Their share was 30% of the national income in 1980, according to The World Inequality Report 2018 published on Thursday by World Wealth & Income Database, which tracks information on income distribution.
Among major economic blocks, with the exception of West Asia, India’s record on inequality is the worst. Not only does this pose a challenge to public policy—particularly in figuring out a redistribution of wealth—but it could potentially trigger social unrest.
The level of income inequality in India in 2016 matched that in sub-Saharan Africa and Brazil, where top earners accounted for a very high share of income.
However, rise in income inequality has been more gradual in India since 1980 compared to Russia, where it has been abrupt and compared to China, where it was moderate, said the report. That indicates the role played by policies and institutions in evening out inequality, said the report, which advocated “tax progressivity”—higher taxes on the rich—as an effective tool to address inequality. Income taxes are levied based on a person’s ability to pay and the rate increases as income level progresses.
India has been trying to tackle income inequality with a combination of direct transfer of entitlements to the intended beneficiaries, drive against tax evasion and schemes meant to improve access to energy and finance by the poor.
The findings of the report come at a time when the central government has started working on drafting a new direct tax code which is likely to rejig the tax structure, while the state of Jammu and Kashmir is set to make a bold experiment with a universal basic income scheme from the next financial year.

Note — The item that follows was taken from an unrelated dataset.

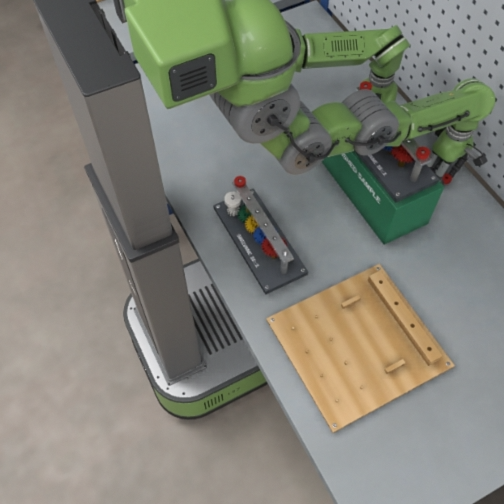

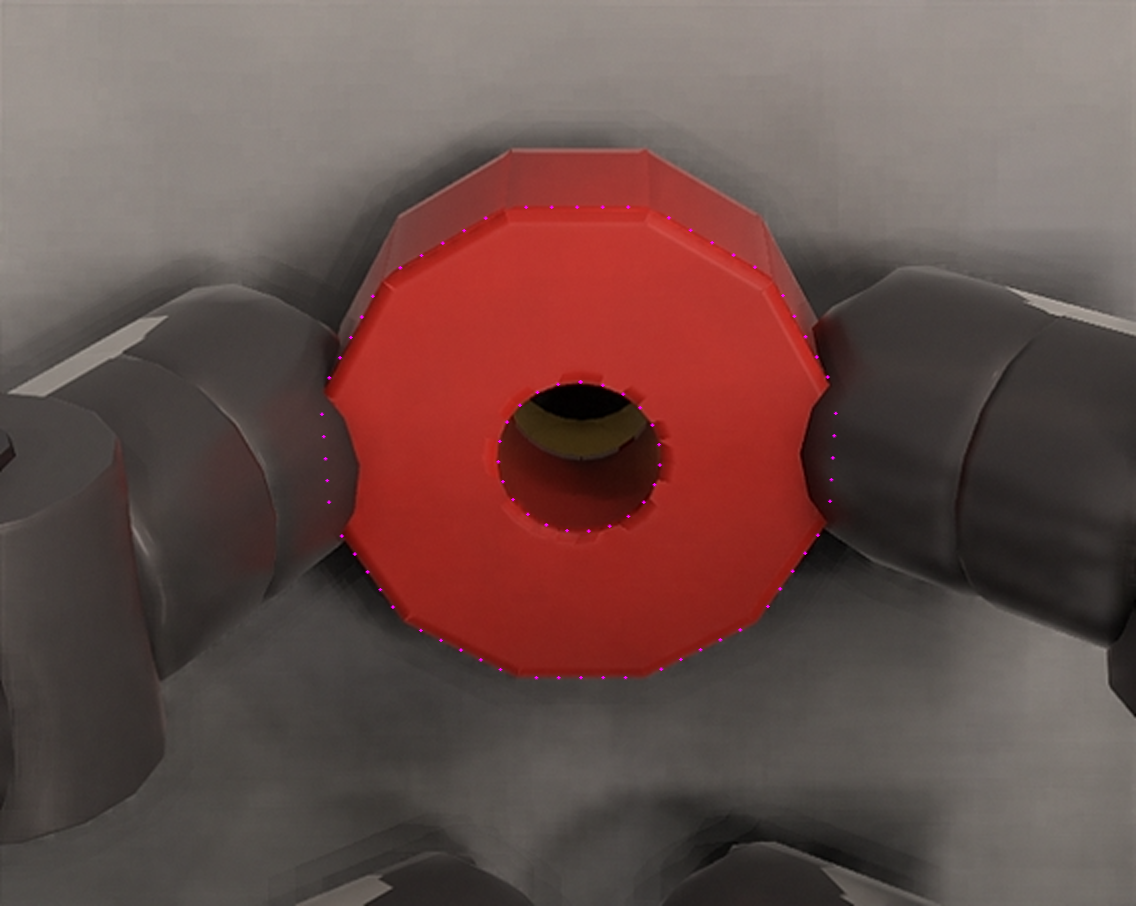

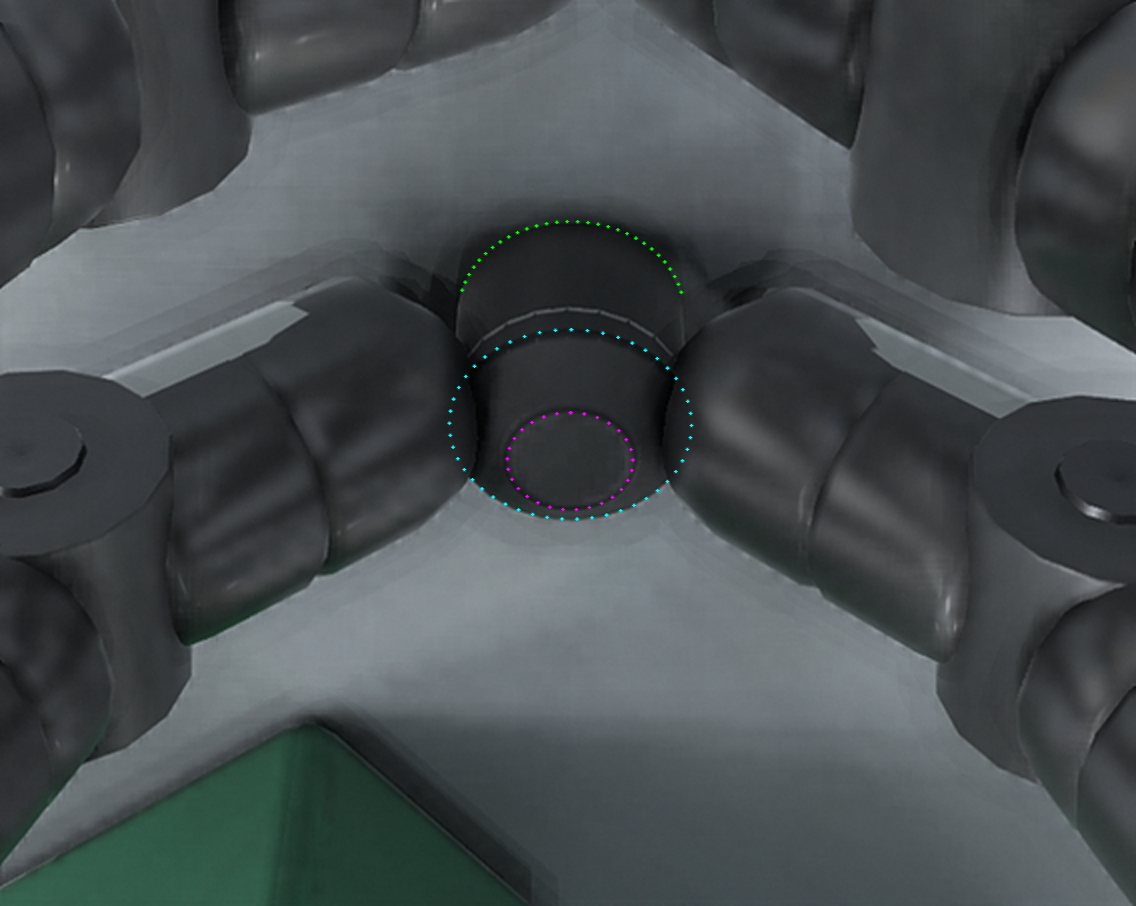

The report authored by researchers Facundo Alvaredo, Lucas Chancel, Thomas Piketty, Emmanuel Saez and Gabriel Zucman pointed out that rising income inequality can lead to political, social and economic consequences.
The report also advocated higher public spending in education to reduce income inequality and setting up an international registry of financial asset ownership for curbing tax evasion.
The report found Europe as the best performing region, where the top earners’ group accounted for 37% of national income in 2016, followed by 41% in China, 46% in Russia and 47% in US-Canada. The report called West Asia the frontier of income inequality as this group accounted for 61% of national income.
One of the reasons for national governments’ diminished ability to effectively tackle income inequality is the transfer of public wealth into private hands, says the report. Also, net public wealth (that is, public assets minus public debts) has declined in nearly all countries since the 1980s.
“This arguably limits government ability to regulate the economy, redistribute income, and mitigate rising inequality. The only exceptions to the general decline in public property are oil-rich countries with large sovereign wealth funds, such as Norway,” the report said.
Experts said robust public policy intervention was required to address income inequality. “While these numbers may be debatable, policies for broadening the tax base and increasing public spending on health and education are very much needed for a country like ours where there is a social infrastructure deficit,” said N.R. Bhanumurthy, professor at the National Institute of Public Finance and Policy, a New Delhi-based think tank.